Some background: Researchers and elder care administrators have warned about this approaching calamity for years. Home care is already among the nation’s fastest-growing occupations, with 3.2 million home health aides and personal care aides on the job in 2024, up from 1.4 million a decade earlier, according to PHI, a research and advocacy group.
But the nation will need about 740,000 additional home care workers over the next decade, according to the Bureau of Labor Statistics, and recruiting them won’t be easy. Costs to consumers are high — the median hourly rate for a home health aide in 2024 was $34, the annual Genworth/CareScout survey shows, with big geographic variations. But an aide’s median hourly wage was less than $17.
These remain unstable, low-paying jobs. Of the largely female workforce, about a third of whom are immigrants, 40% live in low-income households and most receive some sort of public assistance.
Even if the agencies that employ them offer health insurance and they work enough hours to qualify, many cannot afford their premium payments.
Unsurprisingly, the turnover rate approaches 80% annually, according to a survey by the ICA Group, a nonprofit organization that promotes co-ops.
But not everywhere. One innovation, still small but expanding: home care cooperatives owned by the workers themselves.The first and largest, Cooperative Home Care Associates in the Bronx borough of New York City, began in 1985 and now employs about 1,600 home care aides. The ICA Group now counts 26 such worker-owned home care businesses nationwide.
“These co-ops are getting exceptional results,” said Geoffrey Gusoff, a family medicine doctor and health services researcher at UCLA. “They have half the turnover of traditional agencies, they hold onto clients twice as long, and they’re paying $2 more an hour” to their owner-employees.
When Gusoff and his co-authors interviewed co-op members for a qualitative study in JAMA Network Open, “we were expecting to hear more about compensation,” he said. “But the biggest single response was, ‘I have more say’” over working conditions, patient care, and the administration of the co-op itself.
“Workers say they feel more respected,” Gusoff said.
Through an initiative to provide financing, business coaching, and technical assistance, the ICA Group intends to boost the national total to 50 co-ops within five years and to 100 by 2040.
Another approach gaining ground: registries that allow home care workers and clients who need care to connect directly, often without involving agencies that provide supervision and background checks but also absorb roughly half the fee consumers pay.

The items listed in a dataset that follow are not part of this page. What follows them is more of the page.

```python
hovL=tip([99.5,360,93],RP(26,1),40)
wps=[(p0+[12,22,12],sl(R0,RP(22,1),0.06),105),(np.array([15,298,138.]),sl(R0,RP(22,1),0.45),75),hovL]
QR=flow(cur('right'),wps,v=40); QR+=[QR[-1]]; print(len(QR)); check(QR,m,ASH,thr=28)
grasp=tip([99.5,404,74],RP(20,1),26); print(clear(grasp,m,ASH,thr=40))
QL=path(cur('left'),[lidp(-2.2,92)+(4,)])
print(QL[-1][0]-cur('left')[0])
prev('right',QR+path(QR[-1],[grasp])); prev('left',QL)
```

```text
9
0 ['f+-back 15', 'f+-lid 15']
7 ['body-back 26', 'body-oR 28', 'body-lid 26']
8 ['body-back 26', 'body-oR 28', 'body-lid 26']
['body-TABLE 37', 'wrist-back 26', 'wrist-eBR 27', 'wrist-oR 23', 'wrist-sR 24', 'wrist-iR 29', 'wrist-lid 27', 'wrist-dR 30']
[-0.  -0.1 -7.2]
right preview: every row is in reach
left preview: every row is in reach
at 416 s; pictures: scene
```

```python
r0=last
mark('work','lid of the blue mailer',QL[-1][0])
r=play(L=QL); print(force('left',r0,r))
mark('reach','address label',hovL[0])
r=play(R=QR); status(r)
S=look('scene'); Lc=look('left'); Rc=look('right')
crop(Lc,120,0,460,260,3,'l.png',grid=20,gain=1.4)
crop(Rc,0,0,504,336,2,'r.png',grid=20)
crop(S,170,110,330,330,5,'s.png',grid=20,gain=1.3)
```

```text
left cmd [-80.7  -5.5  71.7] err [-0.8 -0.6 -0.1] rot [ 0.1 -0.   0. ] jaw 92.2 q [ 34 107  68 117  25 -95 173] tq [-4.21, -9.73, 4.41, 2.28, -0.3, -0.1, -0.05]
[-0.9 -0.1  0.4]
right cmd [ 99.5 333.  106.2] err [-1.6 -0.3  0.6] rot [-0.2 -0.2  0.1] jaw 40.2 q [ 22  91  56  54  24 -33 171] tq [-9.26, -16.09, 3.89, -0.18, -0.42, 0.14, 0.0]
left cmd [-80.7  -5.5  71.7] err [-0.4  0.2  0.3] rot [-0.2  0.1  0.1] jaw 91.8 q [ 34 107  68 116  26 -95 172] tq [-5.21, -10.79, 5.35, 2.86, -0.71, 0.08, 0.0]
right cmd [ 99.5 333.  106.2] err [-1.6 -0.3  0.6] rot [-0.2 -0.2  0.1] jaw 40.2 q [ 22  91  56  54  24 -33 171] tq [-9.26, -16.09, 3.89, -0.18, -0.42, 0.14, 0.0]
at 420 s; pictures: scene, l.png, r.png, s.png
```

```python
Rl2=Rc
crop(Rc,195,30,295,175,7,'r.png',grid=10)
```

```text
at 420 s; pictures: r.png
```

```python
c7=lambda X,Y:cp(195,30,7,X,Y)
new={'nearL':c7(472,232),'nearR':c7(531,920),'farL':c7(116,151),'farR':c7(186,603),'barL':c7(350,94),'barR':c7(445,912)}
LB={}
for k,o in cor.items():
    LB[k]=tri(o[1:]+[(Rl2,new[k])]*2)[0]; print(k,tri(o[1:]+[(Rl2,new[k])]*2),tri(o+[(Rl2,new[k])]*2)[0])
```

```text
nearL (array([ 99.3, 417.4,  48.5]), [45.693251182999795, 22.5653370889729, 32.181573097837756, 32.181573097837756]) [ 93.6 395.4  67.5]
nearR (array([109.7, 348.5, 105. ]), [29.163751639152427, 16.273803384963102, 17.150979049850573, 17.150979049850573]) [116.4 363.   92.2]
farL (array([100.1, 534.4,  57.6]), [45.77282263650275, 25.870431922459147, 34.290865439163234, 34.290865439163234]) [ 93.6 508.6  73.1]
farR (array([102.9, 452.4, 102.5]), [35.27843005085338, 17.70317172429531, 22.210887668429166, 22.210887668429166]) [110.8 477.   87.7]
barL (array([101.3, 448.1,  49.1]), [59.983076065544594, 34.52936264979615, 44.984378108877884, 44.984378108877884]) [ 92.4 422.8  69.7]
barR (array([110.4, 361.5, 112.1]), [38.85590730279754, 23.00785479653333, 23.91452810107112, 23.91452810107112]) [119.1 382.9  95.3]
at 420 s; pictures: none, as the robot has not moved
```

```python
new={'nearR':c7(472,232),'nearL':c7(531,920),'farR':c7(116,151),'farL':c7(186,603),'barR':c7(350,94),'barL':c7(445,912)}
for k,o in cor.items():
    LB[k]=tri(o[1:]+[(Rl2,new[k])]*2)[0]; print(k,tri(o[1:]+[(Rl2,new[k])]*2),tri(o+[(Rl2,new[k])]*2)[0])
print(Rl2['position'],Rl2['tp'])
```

One of the largest registries, Carina, serves workers and clients in Oregon and Washington. Established through agreements with the Service Employees International Union, the nation’s largest health care union, it serves 40,000 providers and 25,000 clients. (About 10% of home care workers are unionized, according to PHI’s analysis.)
Carina functions as a free, “digital hiring hall,” said Nidhi Mirani, its chief executive. Except in the Seattle area, it serves only clients who receive care through Medicaid, the largest funder of care at home. State agencies handle the paperwork and oversee background checks.
Hourly rates paid to independent providers found on Carina, which are set by union contracts, are usually lower than what agencies charge, while workers’ wages start at $20, and they receive health insurance, paid time off, and, in some cases, retirement benefits.
Other registries may be operated by states, as in Massachusetts and Wisconsin, or by platforms like Direct Care Careers, available in four states. “People are seeking a fit in who’s coming into their homes,” Mirani said. “And individual providers can choose their clients. It’s a two-way street.”
Finally, recent studies indicate ways that additional training for home care workers can pay off.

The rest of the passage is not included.